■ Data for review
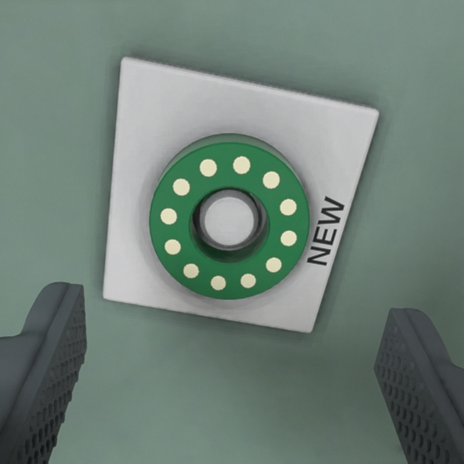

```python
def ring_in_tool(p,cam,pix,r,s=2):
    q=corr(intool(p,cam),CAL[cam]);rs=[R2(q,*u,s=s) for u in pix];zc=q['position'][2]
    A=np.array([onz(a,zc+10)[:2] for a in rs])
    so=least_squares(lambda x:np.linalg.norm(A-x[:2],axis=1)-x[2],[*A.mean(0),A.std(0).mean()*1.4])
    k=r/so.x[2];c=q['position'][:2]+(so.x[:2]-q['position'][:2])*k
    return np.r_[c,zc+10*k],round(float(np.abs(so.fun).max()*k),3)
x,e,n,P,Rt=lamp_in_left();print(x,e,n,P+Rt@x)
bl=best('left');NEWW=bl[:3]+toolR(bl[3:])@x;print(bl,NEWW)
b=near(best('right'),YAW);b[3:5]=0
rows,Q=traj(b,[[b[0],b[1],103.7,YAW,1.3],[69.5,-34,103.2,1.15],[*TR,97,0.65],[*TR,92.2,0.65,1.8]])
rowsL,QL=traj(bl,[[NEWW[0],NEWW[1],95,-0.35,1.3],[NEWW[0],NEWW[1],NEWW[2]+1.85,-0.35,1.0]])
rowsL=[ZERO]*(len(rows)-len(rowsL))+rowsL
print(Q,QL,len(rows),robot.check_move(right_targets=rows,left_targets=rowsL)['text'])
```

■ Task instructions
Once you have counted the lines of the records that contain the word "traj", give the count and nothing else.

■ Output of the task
2